Один Бернар был трезв, молчалив и, как говорится, застёгнут на все пуговицы. Остальные же отнюдь не церемонились и не чинились: с истинно французским красноречием, с подкупающей простотой и откровенностью они выкладывали всё, что думают друг о друге.

— Издалека видны фальшивые маски ваших Белых, — слышался тонкий, но ядовитый голос одного из советников. — Сколько жалоб! Сколько хныканья! Ох, регламенты, ох, налог на краску… А не вы ли, почтеннейший мэр, науськиваете чернь громить наши хлебные лавки?

— Клянусь, я отвечу тебе, толстосум Молиньер! — гремел бас мэра. — Теперь-то я знаю, кто подстрекал моих подмастерьев заводить богопротивные сии компаньонажи, эти союзы дьяволов, эти чёртовы посиделки, из-за которых стоят мои станки и бегут мои работники!

— Будто он так уж бережёт своих работников! — отозвался ткач с пьяным смехом. — Скажите, какой добряк!

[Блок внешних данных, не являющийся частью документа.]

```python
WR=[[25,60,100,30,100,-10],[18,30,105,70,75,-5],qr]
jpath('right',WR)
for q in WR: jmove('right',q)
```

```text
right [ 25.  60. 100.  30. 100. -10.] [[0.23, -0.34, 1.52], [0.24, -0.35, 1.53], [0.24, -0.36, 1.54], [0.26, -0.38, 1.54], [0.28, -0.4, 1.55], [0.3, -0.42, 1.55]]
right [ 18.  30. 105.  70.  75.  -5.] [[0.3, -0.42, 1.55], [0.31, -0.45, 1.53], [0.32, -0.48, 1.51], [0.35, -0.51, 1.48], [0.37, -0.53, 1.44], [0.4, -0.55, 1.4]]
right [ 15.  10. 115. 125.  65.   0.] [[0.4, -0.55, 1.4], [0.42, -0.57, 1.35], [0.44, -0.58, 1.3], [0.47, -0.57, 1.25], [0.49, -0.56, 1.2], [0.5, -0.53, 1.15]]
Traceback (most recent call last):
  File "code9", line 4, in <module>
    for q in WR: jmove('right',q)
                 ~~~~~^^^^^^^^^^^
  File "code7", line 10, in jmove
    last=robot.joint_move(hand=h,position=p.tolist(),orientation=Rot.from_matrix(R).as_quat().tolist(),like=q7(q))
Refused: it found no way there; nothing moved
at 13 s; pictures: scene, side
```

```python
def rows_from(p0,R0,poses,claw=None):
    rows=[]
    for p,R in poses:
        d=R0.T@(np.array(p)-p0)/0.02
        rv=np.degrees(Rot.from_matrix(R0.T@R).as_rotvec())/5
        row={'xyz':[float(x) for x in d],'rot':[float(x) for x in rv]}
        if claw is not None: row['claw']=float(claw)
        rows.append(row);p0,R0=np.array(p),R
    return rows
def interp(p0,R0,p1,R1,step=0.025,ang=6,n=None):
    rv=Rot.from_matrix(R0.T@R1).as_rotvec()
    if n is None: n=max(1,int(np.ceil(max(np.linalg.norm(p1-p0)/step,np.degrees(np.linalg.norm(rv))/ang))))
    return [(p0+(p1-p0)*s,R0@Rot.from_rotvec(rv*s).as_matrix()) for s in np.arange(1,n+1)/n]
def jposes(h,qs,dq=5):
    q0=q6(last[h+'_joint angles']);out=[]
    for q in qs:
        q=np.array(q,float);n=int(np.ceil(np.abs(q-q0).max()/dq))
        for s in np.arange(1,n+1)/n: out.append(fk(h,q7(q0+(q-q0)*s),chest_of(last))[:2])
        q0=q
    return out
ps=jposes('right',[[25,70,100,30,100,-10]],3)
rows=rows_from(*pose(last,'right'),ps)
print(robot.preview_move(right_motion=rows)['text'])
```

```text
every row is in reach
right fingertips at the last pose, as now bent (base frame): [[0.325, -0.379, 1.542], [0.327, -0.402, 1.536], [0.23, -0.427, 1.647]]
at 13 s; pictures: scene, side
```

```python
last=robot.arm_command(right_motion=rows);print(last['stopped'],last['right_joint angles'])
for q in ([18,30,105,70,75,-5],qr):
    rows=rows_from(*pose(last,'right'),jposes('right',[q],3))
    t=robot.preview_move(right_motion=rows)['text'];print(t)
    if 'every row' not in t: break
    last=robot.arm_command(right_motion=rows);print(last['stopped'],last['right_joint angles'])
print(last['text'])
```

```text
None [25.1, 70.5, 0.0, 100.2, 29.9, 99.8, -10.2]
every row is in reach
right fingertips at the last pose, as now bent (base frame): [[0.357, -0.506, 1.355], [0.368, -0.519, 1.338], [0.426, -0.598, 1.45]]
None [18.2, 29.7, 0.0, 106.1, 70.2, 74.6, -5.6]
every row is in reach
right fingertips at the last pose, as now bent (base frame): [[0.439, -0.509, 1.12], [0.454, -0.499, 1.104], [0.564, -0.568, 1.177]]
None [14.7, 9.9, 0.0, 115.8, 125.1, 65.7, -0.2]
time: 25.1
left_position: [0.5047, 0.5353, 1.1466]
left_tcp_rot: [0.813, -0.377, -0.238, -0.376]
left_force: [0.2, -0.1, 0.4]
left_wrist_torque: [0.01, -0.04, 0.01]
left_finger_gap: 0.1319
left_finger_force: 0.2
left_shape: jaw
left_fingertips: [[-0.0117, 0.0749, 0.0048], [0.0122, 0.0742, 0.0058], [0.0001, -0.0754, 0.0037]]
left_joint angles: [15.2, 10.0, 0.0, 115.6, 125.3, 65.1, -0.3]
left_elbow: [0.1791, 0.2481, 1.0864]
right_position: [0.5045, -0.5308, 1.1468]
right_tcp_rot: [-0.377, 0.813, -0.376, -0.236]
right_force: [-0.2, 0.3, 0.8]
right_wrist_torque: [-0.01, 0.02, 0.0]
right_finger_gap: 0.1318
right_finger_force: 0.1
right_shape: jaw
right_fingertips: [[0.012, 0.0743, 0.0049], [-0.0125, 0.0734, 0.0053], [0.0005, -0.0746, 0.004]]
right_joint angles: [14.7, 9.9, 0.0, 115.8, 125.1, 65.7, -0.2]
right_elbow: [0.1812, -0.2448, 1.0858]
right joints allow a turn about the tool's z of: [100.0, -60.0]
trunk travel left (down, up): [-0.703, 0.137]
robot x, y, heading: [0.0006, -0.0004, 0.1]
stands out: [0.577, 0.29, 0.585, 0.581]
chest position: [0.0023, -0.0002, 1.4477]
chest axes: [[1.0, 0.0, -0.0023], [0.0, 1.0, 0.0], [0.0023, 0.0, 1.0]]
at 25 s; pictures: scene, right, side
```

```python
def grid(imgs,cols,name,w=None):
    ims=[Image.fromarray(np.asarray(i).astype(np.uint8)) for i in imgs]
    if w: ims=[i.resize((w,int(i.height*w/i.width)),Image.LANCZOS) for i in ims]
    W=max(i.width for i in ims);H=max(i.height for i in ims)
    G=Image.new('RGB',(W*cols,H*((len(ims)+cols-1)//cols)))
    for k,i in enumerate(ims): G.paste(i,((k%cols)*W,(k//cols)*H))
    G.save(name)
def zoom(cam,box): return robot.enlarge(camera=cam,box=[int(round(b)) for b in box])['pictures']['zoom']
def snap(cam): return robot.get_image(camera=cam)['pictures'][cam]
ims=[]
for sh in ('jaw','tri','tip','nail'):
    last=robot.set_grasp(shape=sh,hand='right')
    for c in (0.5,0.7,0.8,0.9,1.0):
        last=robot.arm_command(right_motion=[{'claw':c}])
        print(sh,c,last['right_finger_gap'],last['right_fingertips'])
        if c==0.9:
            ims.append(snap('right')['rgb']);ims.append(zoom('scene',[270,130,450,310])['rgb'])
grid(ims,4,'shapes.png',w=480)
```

А кто помог напялить на меня красную куртку и обрить мою башку, чуть вздумал я поспорить с королевским инспектором по сукнам?

— Пожечь их виноградники, поломать оливки! — в аккомпанемент стучал по столу кулак Жака Бернье, — и, подскакивая, летели на пол и разбивались бутылки.

Одиго понял, что эти люди, от которых зависит общее дело, ненавидят друг друга, что Синие и Белые — всего лишь кучки буржуа, готовые утопить друг друга в ложке воды из-за власти и доходов, что городские мужи и повстанцы вообще ни в чём не согласны, кроме одного: отмены габели. Никаких братских чувств! Карман, один карман!

И Одиго скучал, по пословице, как старая корка, забытая за сундуком.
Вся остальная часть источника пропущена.